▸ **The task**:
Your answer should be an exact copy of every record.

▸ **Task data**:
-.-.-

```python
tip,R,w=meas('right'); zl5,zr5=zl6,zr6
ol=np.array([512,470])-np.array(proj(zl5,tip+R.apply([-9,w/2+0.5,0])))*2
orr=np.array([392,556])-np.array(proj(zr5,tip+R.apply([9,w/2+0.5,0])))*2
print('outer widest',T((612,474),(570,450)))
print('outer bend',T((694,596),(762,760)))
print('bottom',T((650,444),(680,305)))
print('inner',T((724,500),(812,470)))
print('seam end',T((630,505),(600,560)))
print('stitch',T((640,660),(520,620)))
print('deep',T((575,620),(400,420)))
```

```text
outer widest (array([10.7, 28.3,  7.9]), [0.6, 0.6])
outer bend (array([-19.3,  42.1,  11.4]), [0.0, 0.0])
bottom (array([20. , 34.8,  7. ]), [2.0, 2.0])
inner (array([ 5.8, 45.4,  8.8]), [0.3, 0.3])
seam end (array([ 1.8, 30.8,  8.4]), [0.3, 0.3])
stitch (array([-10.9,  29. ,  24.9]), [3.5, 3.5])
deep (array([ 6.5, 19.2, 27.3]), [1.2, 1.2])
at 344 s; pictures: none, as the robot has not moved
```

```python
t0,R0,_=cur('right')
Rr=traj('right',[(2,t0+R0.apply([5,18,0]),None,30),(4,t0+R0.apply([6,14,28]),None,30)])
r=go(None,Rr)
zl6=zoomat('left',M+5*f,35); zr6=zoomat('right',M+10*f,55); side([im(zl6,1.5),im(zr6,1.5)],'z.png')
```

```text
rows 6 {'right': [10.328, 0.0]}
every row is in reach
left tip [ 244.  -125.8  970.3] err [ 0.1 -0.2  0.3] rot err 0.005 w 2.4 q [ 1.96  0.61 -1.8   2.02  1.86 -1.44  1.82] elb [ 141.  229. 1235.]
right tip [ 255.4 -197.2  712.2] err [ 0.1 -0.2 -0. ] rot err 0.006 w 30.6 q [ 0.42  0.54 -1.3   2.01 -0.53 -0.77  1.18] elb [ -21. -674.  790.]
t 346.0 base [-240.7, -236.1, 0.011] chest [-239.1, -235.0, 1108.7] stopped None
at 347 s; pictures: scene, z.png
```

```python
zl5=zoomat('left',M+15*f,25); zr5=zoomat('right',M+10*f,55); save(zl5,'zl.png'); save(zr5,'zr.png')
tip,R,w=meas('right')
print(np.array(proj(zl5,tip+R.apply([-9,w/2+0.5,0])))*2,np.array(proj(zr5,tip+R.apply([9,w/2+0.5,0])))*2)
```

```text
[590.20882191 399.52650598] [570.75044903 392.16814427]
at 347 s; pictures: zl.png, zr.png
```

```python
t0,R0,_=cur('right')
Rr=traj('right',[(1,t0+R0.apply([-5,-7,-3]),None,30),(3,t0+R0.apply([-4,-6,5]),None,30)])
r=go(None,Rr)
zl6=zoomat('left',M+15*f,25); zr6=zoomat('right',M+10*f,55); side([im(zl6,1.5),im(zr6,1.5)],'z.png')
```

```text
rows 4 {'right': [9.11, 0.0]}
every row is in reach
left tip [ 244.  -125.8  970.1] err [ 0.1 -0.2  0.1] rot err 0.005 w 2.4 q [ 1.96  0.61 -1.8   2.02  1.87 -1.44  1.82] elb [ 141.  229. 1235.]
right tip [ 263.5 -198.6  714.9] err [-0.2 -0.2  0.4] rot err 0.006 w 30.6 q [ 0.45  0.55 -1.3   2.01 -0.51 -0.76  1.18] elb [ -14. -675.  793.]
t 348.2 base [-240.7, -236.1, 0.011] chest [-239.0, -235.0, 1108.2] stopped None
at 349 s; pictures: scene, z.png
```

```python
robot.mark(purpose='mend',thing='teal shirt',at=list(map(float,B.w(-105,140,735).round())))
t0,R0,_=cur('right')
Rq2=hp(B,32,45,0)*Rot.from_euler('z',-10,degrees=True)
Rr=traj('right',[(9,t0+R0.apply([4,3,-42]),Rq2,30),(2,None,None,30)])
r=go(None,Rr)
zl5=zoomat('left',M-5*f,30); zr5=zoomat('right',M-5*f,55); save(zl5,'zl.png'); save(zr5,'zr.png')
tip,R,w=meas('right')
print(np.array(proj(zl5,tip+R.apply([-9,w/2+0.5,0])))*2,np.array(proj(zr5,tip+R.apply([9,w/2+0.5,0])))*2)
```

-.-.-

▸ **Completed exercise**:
```python
tip,R,w=meas('right'); zl5,zr5=zl6,zr6
ol=np.array([512,470])-np.array(proj(zl5,tip+R.apply([-9,w/2+0.5,0])))*2
orr=np.array([392,556])-np.array(proj(zr5,tip+R.apply([9,w/2+0.5,0])))*2
print('outer widest',T((612,474),(570,450)))
print('outer bend',T((694,596),(762,760)))
print('bottom',T((650,444),(680,305)))
print('inner',T((724,500),(812,470)))
print('seam end',T((630,505),(600,560)))
print('stitch',T((640,660),(520,620)))
print('deep',T((575,620),(400,420)))
```

```text
outer widest (array([10.7, 28.3,  7.9]), [0.6, 0.6])
outer bend (array([-19.3,  42.1,  11.4]), [0.0, 0.0])
bottom (array([20. , 34.8,  7. ]), [2.0, 2.0])
inner (array([ 5.8, 45.4,  8.8]), [0.3, 0.3])
seam end (array([ 1.8, 30.8,  8.4]), [0.3, 0.3])
stitch (array([-10.9,  29. ,  24.9]), [3.5, 3.5])
deep (array([ 6.5, 19.2, 27.3]), [1.2, 1.2])
at 344 s; pictures: none, as the robot has not moved
```

```python
t0,R0,_=cur('right')
Rr=traj('right',[(2,t0+R0.apply([5,18,0]),None,30),(4,t0+R0.apply([6,14,28]),None,30)])
r=go(None,Rr)
zl6=zoomat('left',M+5*f,35); zr6=zoomat('right',M+10*f,55); side([im(zl6,1.5),im(zr6,1.5)],'z.png')
```

```text
rows 6 {'right': [10.328, 0.0]}
every row is in reach
left tip [ 244.  -125.8  970.3] err [ 0.1 -0.2  0.3] rot err 0.005 w 2.4 q [ 1.96  0.61 -1.8   2.02  1.86 -1.44  1.82] elb [ 141.  229. 1235.]
right tip [ 255.4 -197.2  712.2] err [ 0.1 -0.2 -0. ] rot err 0.006 w 30.6 q [ 0.42  0.54 -1.3   2.01 -0.53 -0.77  1.18] elb [ -21. -674.  790.]
t 346.0 base [-240.7, -236.1, 0.011] chest [-239.1, -235.0, 1108.7] stopped None
at 347 s; pictures: scene, z.png
```

```python
zl5=zoomat('left',M+15*f,25); zr5=zoomat('right',M+10*f,55); save(zl5,'zl.png'); save(zr5,'zr.png')
tip,R,w=meas('right')
print(np.array(proj(zl5,tip+R.apply([-9,w/2+0.5,0])))*2,np.array(proj(zr5,tip+R.apply([9,w/2+0.5,0])))*2)
```

```text
[590.20882191 399.52650598] [570.75044903 392.16814427]
at 347 s; pictures: zl.png, zr.png
```

```python
t0,R0,_=cur('right')
Rr=traj('right',[(1,t0+R0.apply([-5,-7,-3]),None,30),(3,t0+R0.apply([-4,-6,5]),None,30)])
r=go(None,Rr)
zl6=zoomat('left',M+15*f,25); zr6=zoomat('right',M+10*f,55); side([im(zl6,1.5),im(zr6,1.5)],'z.png')
```

```text
rows 4 {'right': [9.11, 0.0]}
every row is in reach
left tip [ 244.  -125.8  970.1] err [ 0.1 -0.2  0.1] rot err 0.005 w 2.4 q [ 1.96  0.61 -1.8   2.02  1.87 -1.44  1.82] elb [ 141.  229. 1235.]
right tip [ 263.5 -198.6  714.9] err [-0.2 -0.2  0.4] rot err 0.006 w 30.6 q [ 0.45  0.55 -1.3   2.01 -0.51 -0.76  1.18] elb [ -14. -675.  793.]
t 348.2 base [-240.7, -236.1, 0.011] chest [-239.0, -235.0, 1108.2] stopped None
at 349 s; pictures: scene, z.png
```

```python
robot.mark(purpose='mend',thing='teal shirt',at=list(map(float,B.w(-105,140,735).round())))
t0,R0,_=cur('right')
Rq2=hp(B,32,45,0)*Rot.from_euler('z',-10,degrees=True)
Rr=traj('right',[(9,t0+R0.apply([4,3,-42]),Rq2,30),(2,None,None,30)])
r=go(None,Rr)
zl5=zoomat('left',M-5*f,30); zr5=zoomat('right',M-5*f,55); save(zl5,'zl.png'); save(zr5,'zr.png')
tip,R,w=meas('right')
print(np.array(proj(zl5,tip+R.apply([-9,w/2+0.5,0])))*2,np.array(proj(zr5,tip+R.apply([9,w/2+0.5,0])))*2)
```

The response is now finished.